People will never hear all the Bible preached to them in a lively, vital, applicatory manner without sitting under a minister whose intention is to remain in that pulpit for as long as it takes to preach the whole of Scripture.
He says of Lloyd-Jones
I think he retired too soon, when he still had some years to give to Westminster Chapel and to arrange for a man with his same commitment to expository evangelistic preaching to succeed him. Ministers do not retire, we are frequently told, they are still preaching. Yes, but they do remove themselves from the demands of two or three new sermons a week, from having to dig deeply into the Word of God, to inquire, to think biblically. There is a long-term relationship between himself and passages of Scripture which cry out to be preached on which is as much a part of his life as his own family. The retired minister is now absent from one congregation that loves him as their own pastor-preacher, and continually prays for him in the unique dynamics of this God-created relationship.

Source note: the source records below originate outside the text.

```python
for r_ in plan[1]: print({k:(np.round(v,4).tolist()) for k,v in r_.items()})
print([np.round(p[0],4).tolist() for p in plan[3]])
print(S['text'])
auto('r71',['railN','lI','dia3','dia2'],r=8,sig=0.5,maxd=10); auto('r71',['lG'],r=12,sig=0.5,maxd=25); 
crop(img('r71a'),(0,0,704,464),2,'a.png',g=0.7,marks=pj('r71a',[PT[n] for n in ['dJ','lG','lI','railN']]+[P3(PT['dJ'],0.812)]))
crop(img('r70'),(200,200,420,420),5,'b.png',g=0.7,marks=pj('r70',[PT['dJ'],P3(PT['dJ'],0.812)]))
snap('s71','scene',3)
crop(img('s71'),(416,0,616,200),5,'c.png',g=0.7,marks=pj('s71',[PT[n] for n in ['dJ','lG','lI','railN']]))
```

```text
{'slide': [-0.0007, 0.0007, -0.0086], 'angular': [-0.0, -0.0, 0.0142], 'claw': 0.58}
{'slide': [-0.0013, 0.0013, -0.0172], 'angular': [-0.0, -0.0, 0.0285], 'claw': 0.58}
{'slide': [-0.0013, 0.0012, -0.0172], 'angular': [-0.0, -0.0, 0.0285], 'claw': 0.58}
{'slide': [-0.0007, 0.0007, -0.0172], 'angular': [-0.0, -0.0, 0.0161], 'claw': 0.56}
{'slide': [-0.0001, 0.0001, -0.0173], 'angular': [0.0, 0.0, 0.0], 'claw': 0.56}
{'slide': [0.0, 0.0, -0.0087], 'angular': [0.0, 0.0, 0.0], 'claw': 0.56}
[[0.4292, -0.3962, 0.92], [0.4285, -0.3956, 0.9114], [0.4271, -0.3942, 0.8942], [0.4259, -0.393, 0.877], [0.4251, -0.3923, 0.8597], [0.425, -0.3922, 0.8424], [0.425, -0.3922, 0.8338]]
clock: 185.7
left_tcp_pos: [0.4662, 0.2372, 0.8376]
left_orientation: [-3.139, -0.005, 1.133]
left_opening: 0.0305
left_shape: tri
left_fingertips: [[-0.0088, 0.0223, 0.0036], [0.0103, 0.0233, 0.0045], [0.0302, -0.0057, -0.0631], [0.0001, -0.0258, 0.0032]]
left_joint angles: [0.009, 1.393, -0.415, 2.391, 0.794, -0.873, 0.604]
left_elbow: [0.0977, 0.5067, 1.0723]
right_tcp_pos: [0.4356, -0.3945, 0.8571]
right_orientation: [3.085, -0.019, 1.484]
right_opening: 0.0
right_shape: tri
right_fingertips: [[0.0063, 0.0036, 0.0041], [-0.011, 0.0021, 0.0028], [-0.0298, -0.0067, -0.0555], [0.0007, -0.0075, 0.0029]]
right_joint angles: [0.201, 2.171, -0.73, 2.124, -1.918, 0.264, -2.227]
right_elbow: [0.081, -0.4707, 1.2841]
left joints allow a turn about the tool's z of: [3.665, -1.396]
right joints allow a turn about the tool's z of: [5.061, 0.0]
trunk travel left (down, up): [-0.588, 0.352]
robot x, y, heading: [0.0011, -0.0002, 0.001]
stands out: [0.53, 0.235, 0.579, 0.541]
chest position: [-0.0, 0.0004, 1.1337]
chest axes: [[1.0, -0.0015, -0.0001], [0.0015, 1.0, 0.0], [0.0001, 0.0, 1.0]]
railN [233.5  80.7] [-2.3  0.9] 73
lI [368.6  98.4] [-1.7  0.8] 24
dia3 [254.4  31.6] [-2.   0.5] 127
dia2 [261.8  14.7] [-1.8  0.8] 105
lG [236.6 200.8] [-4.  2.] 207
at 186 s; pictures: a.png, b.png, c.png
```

These are huge losses.
Conrad Mbewe has written that you cannot preach through the Bible completely with any meaningful depth even if God allows you to live to the ripe old age of Methuselah.
As a preacher, you also keep studying and thus grow in your knowledge of the Bible. Hence, you can come back to passages you have preached through before and preach through them again with new and deeper insight. At least, that has been my experience.
Coming at it from the other end, another writer says that he firmly believes “continuing education is imperative if a pastor is to be effective in a long-term pastorate”.